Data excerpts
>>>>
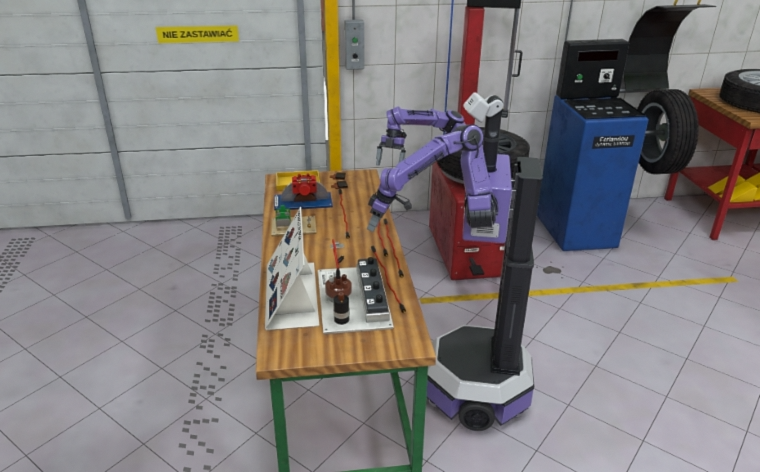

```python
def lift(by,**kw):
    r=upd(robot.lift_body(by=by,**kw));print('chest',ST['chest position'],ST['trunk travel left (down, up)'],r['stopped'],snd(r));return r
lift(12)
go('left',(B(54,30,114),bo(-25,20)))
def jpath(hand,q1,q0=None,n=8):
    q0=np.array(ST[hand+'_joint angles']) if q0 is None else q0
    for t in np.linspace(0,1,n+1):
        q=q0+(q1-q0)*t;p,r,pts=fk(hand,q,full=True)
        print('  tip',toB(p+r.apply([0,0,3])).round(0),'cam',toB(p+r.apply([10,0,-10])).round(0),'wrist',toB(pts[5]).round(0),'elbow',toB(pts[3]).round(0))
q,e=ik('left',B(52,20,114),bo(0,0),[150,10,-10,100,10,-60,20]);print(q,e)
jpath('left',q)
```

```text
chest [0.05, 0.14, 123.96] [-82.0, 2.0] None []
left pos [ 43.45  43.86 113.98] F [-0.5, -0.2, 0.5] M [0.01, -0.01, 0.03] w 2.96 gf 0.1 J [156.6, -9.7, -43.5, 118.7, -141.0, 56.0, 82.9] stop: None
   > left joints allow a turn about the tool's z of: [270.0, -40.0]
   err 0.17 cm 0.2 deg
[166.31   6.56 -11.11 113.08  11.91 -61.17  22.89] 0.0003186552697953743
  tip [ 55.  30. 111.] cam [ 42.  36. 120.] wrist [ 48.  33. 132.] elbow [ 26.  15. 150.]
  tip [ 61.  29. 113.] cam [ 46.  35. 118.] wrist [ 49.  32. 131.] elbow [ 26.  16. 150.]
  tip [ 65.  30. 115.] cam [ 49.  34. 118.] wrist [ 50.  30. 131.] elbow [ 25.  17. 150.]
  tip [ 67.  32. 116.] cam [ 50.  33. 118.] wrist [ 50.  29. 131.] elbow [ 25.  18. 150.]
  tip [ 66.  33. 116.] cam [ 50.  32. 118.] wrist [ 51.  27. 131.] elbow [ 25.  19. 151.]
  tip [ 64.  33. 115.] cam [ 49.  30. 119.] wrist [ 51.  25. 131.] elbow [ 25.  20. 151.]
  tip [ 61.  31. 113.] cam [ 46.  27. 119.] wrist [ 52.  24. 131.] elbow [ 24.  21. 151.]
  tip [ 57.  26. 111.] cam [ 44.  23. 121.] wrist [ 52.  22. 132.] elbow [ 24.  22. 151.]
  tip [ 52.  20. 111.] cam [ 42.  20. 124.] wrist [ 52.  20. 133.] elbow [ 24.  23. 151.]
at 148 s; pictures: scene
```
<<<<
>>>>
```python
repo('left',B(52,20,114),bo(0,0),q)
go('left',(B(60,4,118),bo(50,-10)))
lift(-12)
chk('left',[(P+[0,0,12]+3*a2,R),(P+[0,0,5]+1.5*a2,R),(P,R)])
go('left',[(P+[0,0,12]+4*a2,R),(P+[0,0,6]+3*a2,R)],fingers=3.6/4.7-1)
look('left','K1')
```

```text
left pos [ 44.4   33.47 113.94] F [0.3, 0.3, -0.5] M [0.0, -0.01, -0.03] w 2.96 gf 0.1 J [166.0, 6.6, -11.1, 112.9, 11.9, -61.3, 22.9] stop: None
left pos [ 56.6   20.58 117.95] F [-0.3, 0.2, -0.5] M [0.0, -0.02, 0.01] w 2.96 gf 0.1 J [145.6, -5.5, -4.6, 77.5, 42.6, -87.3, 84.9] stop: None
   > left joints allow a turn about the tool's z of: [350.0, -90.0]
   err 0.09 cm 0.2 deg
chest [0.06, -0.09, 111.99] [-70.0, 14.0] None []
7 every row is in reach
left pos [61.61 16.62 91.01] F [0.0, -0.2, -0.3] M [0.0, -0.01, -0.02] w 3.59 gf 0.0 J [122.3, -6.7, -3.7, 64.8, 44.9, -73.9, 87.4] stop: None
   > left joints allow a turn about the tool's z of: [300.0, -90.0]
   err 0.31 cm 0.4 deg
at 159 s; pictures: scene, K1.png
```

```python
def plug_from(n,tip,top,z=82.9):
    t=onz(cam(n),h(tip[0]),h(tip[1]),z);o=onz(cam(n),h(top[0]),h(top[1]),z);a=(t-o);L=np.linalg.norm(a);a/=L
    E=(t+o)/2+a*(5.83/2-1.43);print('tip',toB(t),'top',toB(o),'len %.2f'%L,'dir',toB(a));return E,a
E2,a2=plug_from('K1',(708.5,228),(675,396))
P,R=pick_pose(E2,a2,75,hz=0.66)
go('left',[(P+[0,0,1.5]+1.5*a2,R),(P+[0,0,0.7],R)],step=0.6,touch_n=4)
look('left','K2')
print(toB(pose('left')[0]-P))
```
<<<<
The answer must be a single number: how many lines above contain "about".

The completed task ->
3